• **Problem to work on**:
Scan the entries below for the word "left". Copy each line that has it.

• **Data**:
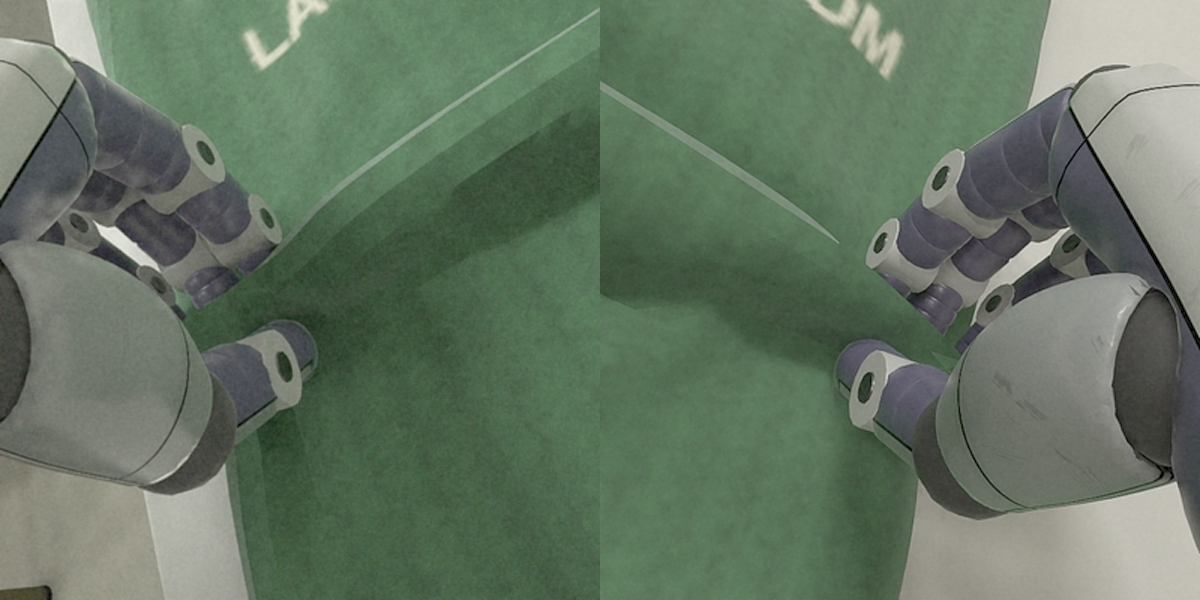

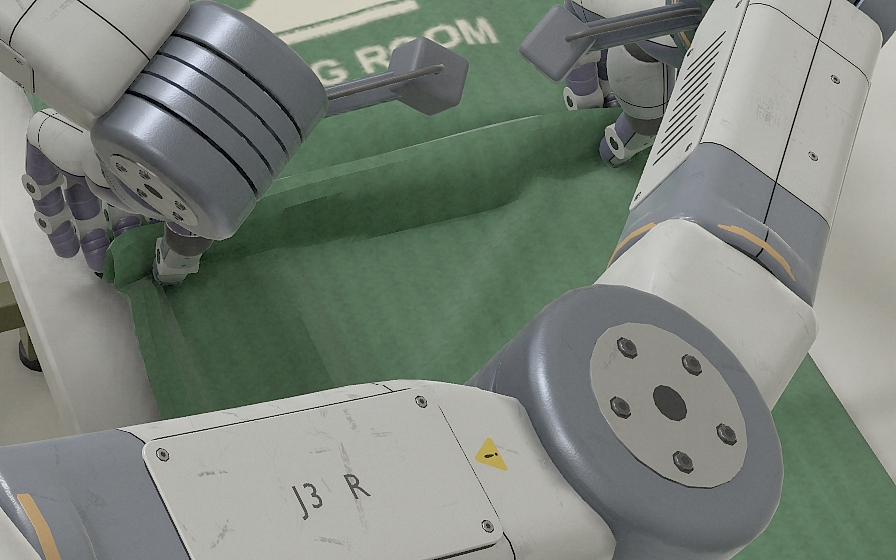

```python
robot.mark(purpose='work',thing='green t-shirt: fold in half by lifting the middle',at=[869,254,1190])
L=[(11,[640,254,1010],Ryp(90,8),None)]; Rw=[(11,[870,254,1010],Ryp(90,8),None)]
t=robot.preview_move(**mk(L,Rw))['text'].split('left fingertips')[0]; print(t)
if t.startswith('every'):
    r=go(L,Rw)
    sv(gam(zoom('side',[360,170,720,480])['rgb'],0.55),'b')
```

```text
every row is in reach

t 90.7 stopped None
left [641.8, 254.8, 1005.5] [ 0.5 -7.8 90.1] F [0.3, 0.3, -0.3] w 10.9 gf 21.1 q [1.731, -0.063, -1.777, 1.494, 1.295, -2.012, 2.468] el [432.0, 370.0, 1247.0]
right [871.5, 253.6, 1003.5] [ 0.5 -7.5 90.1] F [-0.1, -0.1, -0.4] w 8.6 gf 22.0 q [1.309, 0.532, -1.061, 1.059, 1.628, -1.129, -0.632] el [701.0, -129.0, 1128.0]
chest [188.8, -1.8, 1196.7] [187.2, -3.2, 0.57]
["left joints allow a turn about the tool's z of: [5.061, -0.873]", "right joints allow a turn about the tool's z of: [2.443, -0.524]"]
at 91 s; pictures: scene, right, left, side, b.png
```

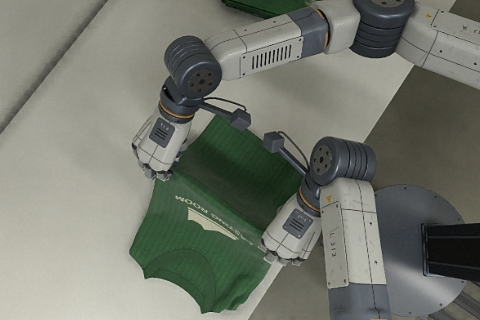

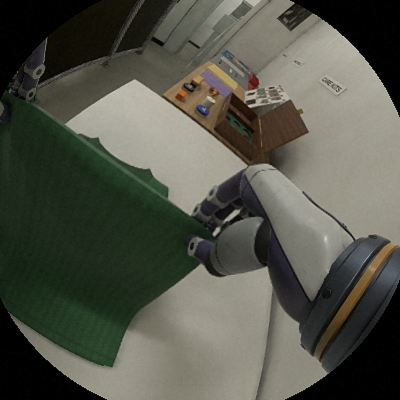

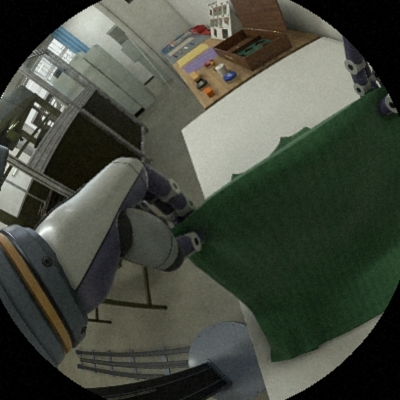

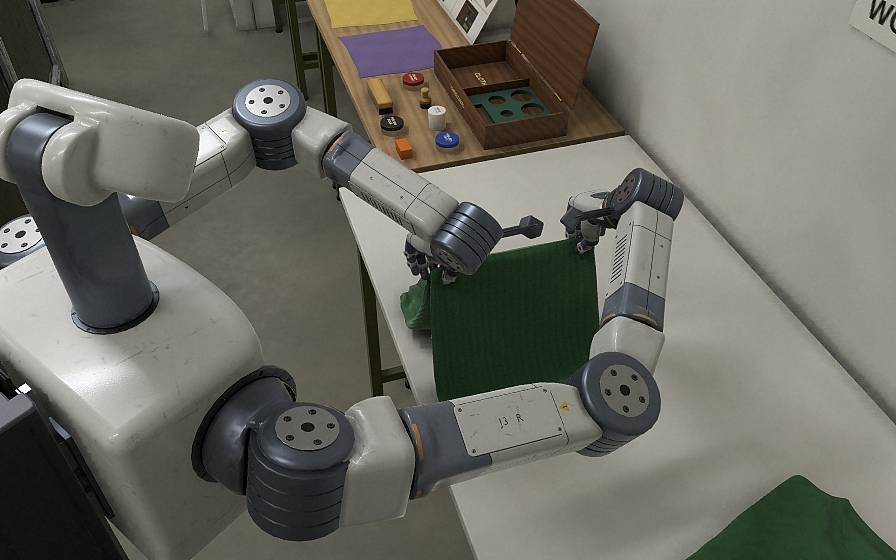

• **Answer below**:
t=robot.preview_move(**mk(L,Rw))['text'].split('left fingertips')[0]; print(t)
left [641.8, 254.8, 1005.5] [ 0.5 -7.8 90.1] F [0.3, 0.3, -0.3] w 10.9 gf 21.1 q [1.731, -0.063, -1.777, 1.494, 1.295, -2.012, 2.468] el [432.0, 370.0, 1247.0]
["left joints allow a turn about the tool's z of: [5.061, -0.873]", "right joints allow a turn about the tool's z of: [2.443, -0.524]"]
at 91 s; pictures: scene, right, left, side, b.png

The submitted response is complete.